No Country for Short Sellers
The capitulation of short sellers makes the market a riskier place to invest
We used to buy businesses. Not stocks, not beta, not “The S&P”. We used to buy businesses that we believed in. Companies that made a profit and used those profits to pay dividends to shareholders. Businesses that made products or sold services that you could touch and feel.
They didn’t whine about interest rates. They didn’t shake a tin cup at the government under code words like “quantitative easing” and “stimulus”. They worried about margins and customers. And returning dividends to shareholders. They were real businesses.
They weren’t hoping for a Greater Fool to save them on the next round. They didn’t play games with their Treasury. It wasn’t about liquidity for their options and how those options could gamma squeeze equity prices in capital market games. The game was on the business level.
It was business. Buy for a nickel, sell for a dime. The idea was to invest in businesses that do business well.
You’ve probably seen this meme by now, it’s been going around for years. Benjamin Graham and the whole idea of value investing summed up in a single meme.
This is the zeitgeist. This is where we are in the cycle. And we all have to decide whether to fight it or accept it.
Jim Chanos accepted it. Nate Anderson accepted it. Ben Hunt accepted it*.

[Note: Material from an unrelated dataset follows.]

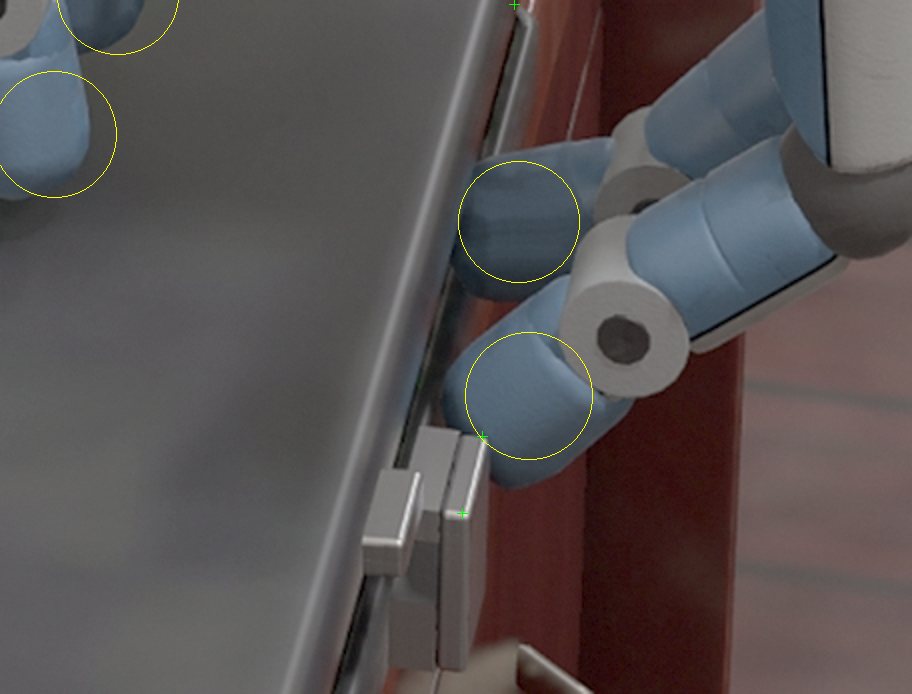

*I’m including Ben Hunt here because he was the first one to explain it to me in a way that made sense. How markets were being transformed into political utilities. That conversation is now seven years old and more prescient than ever. It still haunts me: “being smart does not matter”.

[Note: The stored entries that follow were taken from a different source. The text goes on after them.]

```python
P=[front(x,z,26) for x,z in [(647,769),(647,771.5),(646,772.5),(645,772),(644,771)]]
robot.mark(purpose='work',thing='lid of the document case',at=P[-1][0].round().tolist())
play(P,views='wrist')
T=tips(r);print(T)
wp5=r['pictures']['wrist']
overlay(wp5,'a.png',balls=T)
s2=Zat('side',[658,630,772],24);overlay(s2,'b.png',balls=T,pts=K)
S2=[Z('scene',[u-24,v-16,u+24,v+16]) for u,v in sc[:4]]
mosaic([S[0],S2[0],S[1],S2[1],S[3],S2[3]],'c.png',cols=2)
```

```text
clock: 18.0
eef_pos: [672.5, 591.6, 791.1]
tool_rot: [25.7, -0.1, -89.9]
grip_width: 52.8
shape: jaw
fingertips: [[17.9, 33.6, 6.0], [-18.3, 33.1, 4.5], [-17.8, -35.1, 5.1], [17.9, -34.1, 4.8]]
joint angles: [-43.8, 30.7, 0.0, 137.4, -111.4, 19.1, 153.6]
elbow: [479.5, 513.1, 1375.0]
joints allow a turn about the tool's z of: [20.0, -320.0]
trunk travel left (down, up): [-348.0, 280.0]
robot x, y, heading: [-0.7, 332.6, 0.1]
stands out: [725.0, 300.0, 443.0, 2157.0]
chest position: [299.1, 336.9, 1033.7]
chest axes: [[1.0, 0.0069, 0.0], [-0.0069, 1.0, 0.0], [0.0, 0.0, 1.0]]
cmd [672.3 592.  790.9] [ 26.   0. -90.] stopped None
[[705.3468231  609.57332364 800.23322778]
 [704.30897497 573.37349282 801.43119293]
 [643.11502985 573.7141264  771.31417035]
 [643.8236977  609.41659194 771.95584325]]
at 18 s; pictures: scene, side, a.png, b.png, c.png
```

Here’s the thing about short sellers: they do more due diligence than anyone else. More than investors, more than the rating agencies, and more than the regulators.
The regulators didn’t uncover Enron, Worldcom, Luckin, Nikola or Valeant. Short sellers did.

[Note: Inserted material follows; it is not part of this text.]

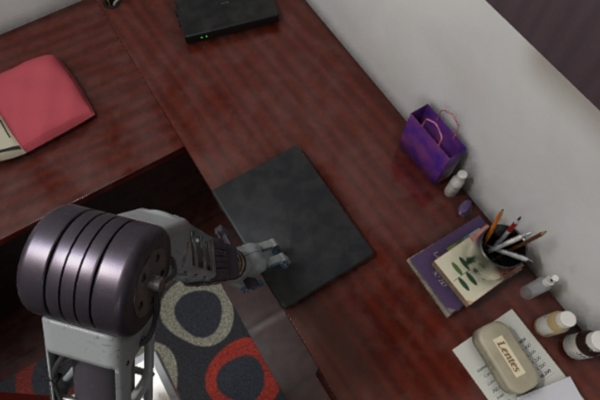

Don’t believe me? See for yourself. Short sellers sitting on rooftops with binoculars, risking their lives to tell you what a stock is worth.
Index investors aren’t risking anything. They can’t even be bothered to know what they own.
Without short sellers the market has become riskier. Lawless.
The market is now driven by flows and vibes. Nvidia has hilariously DOUBLED since I wrote about it being over-valued.
Nvidia's market cap is higher than the entire US energy sector - with another $200 billion left over - despite Nvidia generating only 13% of the energy sector’s net income. Nvidia is worth more than the Canadian GDP. Nvidia is worth more than the entire Chinese stock market. Like I said, value’s got nothing to do with it. -Me, just before things got worse.
We used to debate the efficient market hypothesis. Now we debate whether to take out a home equity loan to YOLO into Tesla. And people are serious. There are actual posts—real ones—from investors lamenting that owning a home kept them from going all-in on Elon.
The average investor now spends six minutes researching a stock. The market is a dopamine delivery systems of a society that stopped asking “what’s it worth?” and started screaming “NUMBER GO UP!”
And why not? In the riskless world of post-GFC investing, speculation works. Prudence is synonymous with under-performance.
So now there are no skeptics left. No crusty old voices shouting that this doesn’t make sense. No short sellers. They have capitulated.
We broke the last functioning circuit in the feedback loop.
What is left of this market and price discovery isn’t determined by portfolio managers but by momentum, gamma and flows.
And like Sheriff Ed Tom Bell in No Country for Old Men, old short sellers are watching the madness around them, lost in a daze, unable to reconcile the world they knew with the world they now find themselves living in.
What good were the valuation models if the valuation models brought you here?
There is no market left for short sellers. No market left for value investors. No market for the cautious or the skeptical or the diligent or the prudent. And no country for old men.